Trotz der von einer Arbeitsgruppe bis zum Ende der sechsten Legislaturperiode vorgelegten Handlungsoptionen für einen Gesetzentwurf und der zitierten Festlegungen im Koalitionsvertrag hat sich bis heute nichts getan. Wir schreiben das Jahr 2019. Wie lange wollen Sie, verehrte Mitglieder der Regierungskoalition, eigentlich noch warten?

(Beifall bei der LINKEN)

In zwei Jahren ist auch diese Legislaturperiode wieder zu Ende, und wenn man sich Ihr Agieren bei anderen Gesetzesvorhaben ansieht, sind wir bei allem Respekt vor dem Credo, dass Gründlichkeit vor Schnelligkeit geht, sehr skeptisch, dass sich hier Entscheidendes tut.

(Zustimmung bei der LINKEN)

Da es jedoch nicht das Anliegen meiner Fraktion ist, andere nur für ihr Nichtstun zu kritisieren, und uns die Problematik sehr am Herzen liegt, wollen wir die Initiative der Ministerin mit unserem heutigen Antrag unterstützen.

Ein erster wichtiger Schritt zur Stärkung lokaler Landwirtinnen und Landwirte sowie zur Sicherung der Eigentumsstreuung ist daher eine Bodenpreisbremse. Das heißt, dass die Genehmigung für Bodenverkäufe und Verpachtungen landwirtschaftlicher Nutzflächen zu versagen ist, wenn dabei die ortsüblichen Preise um mehr als 10 % überschritten werden. Damit kann auch das Prinzip des sogenannten Höchstgebotsverfahrens durchbrochen werden, und ansässige Landwirtinnen und Landwirte haben höhere Chancen auf den Erwerb von Boden.
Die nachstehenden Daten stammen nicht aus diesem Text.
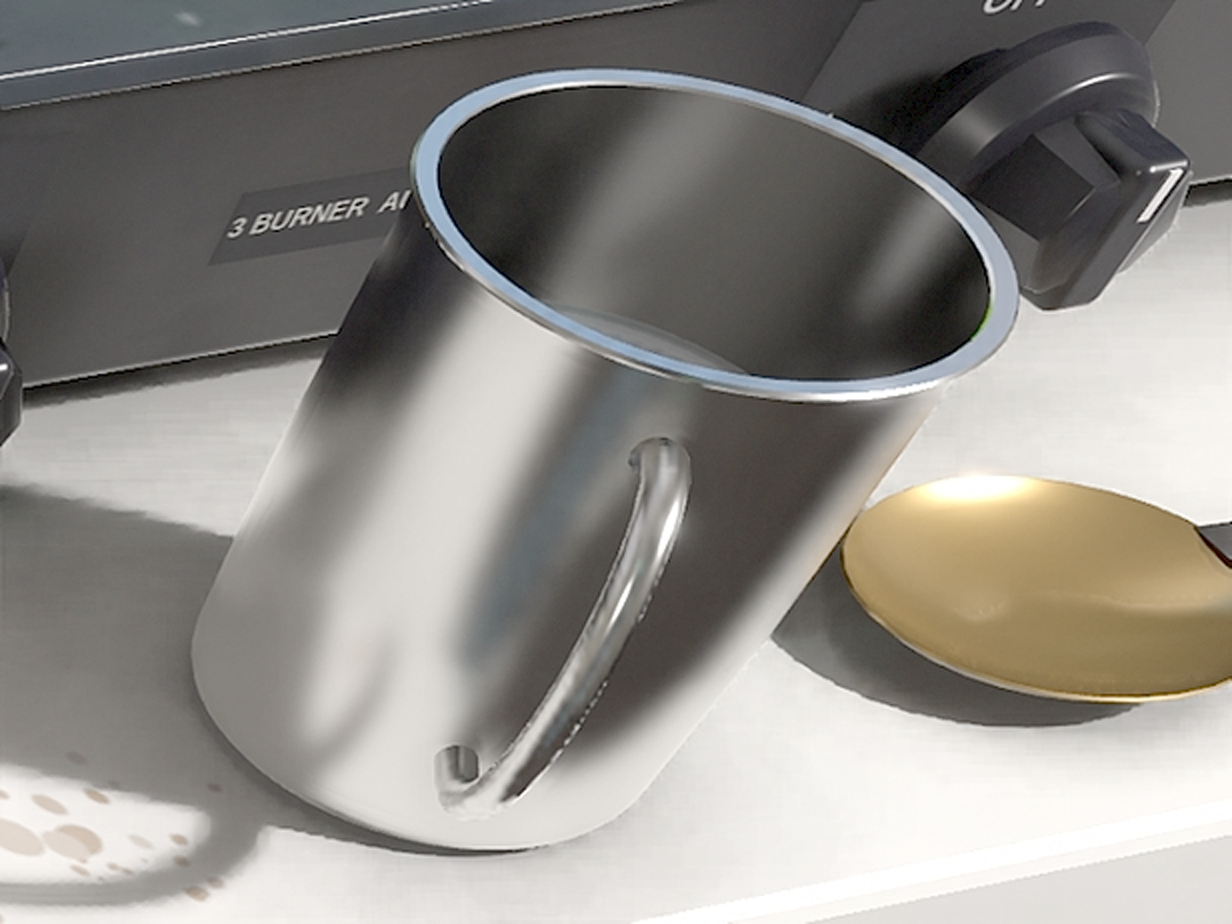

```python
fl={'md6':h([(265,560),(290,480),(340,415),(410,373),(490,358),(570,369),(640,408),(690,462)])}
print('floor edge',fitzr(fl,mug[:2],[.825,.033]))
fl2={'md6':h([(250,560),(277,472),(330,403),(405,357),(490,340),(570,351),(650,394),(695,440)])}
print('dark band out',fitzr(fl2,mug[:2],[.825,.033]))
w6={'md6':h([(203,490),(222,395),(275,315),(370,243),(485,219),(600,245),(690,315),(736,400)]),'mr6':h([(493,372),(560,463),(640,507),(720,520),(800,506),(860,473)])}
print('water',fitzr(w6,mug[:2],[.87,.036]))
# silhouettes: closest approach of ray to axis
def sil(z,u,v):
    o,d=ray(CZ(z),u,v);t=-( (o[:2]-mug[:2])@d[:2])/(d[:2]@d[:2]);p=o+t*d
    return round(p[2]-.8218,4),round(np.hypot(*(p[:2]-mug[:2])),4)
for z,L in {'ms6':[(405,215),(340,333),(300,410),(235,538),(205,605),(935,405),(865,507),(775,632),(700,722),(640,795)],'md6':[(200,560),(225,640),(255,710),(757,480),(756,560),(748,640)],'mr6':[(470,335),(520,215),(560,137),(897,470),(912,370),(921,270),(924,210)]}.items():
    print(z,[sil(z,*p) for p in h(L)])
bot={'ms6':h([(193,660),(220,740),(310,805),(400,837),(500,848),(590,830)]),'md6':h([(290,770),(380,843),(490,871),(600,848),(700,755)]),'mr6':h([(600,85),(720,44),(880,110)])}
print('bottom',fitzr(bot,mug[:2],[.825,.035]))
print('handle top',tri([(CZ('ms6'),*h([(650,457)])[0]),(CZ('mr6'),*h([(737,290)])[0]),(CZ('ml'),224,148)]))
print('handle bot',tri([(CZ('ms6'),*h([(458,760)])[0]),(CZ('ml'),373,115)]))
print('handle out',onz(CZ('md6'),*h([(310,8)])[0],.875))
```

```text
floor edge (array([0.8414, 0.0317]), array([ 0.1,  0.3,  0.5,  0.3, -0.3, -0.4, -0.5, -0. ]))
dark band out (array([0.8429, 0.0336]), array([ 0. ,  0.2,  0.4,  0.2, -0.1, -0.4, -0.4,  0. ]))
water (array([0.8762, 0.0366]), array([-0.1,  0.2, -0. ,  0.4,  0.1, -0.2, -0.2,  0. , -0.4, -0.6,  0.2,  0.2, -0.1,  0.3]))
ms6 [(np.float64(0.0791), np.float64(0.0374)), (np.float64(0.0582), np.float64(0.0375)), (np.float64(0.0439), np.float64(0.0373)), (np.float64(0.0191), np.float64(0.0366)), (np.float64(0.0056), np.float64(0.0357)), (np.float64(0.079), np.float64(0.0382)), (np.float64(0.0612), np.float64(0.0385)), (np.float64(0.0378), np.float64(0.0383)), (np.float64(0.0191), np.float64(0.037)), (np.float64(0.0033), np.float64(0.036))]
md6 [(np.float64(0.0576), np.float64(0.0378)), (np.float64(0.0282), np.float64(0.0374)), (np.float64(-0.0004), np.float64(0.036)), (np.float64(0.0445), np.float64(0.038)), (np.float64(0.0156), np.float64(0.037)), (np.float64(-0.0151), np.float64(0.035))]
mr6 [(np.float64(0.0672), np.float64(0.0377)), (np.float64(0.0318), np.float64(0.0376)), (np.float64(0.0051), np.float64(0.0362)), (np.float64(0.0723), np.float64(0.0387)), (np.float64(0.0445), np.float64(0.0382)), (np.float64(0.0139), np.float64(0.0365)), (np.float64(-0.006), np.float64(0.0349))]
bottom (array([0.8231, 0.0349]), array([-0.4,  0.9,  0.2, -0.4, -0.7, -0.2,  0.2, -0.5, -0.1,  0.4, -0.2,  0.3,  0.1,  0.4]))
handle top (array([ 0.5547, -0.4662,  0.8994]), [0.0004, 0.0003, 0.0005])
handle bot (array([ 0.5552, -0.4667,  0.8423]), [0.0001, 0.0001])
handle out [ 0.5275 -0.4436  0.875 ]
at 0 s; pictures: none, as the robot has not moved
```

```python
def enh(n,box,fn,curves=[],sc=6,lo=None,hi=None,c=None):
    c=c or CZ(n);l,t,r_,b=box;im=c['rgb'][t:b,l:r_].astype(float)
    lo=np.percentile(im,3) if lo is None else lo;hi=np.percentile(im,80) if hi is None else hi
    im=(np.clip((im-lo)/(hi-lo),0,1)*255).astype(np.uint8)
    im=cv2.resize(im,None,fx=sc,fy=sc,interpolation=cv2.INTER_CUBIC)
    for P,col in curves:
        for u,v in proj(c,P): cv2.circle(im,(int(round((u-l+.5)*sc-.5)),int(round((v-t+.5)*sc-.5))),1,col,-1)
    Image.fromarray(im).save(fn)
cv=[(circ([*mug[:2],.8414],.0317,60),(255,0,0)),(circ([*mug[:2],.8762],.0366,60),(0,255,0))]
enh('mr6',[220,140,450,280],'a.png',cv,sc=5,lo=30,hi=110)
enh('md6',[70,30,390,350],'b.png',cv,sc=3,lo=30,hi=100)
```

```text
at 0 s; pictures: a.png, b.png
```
Wie bereits gesagt, verfügen wir mit dem Grundstücksverkehrsgesetz, dem Landpachtverkehrsgesetz und dem Reichssiedlungsgesetz über durchaus strenge Regeln für den Bodenmarkt. Allerdings enthalten sie sehr viele Ausnahmetatbestände, und die Auslegung und Anwendung durch die Landkreise müssen im Vollzug landesweit einheitlich erfolgen. Dies ist durch die Landesregierung sicherzustellen. Dazu gehört auch, dass die Verantwortlichen in den Landkreisen regelmäßig entsprechend geschult werden. Dies erfordert zugleich die Erarbeitung einheitlicher Vollzugsleitlinien.
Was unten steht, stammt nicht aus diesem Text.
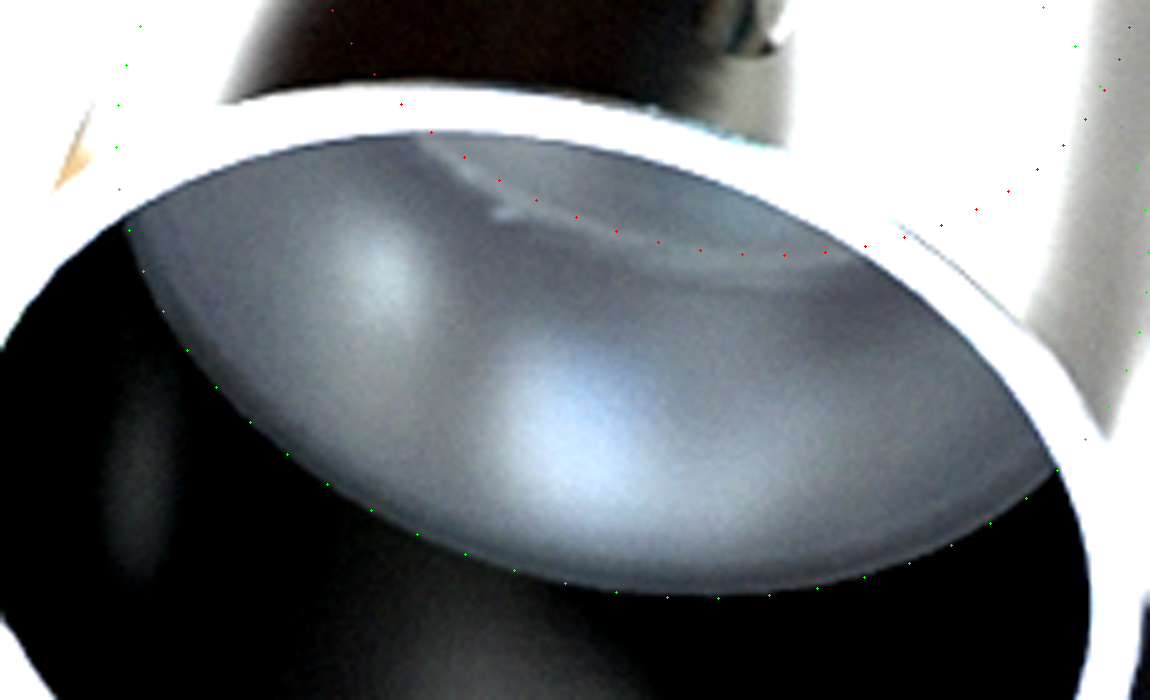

Des Weiteren ist die Transparenz der Verfahren wichtig, um Verwerfungen, wie sie sich in den letzten Jahren entwickelt haben, Einhalt zu gebieten. Dies setzt auch eine Vergleichbarkeit voraus. Als geeignetes Instrument sehen wir dabei öffentlich zugängliche Statistiken. Diese Maßnahmen sind übrigens auch nicht neu; denn diese und andere sind in den Handlungsoptionen der landwirtschaftlichen Bodenmarktpolitik der Bund-Länder-Arbeitsgruppe Bodenmarktpolitik vom Januar 2014 bereits enthalten.

Der Boden ist das wichtigste Produktionsmittel in der Landwirtschaft. Er muss für diese daher auch immer verfügbar und finanzierbar sein. Der Boden ist im Dorf bzw. in der ländlichen Struktur zu erhalten; er gehört nicht in die Hände von Spekulanten. - Danke schön.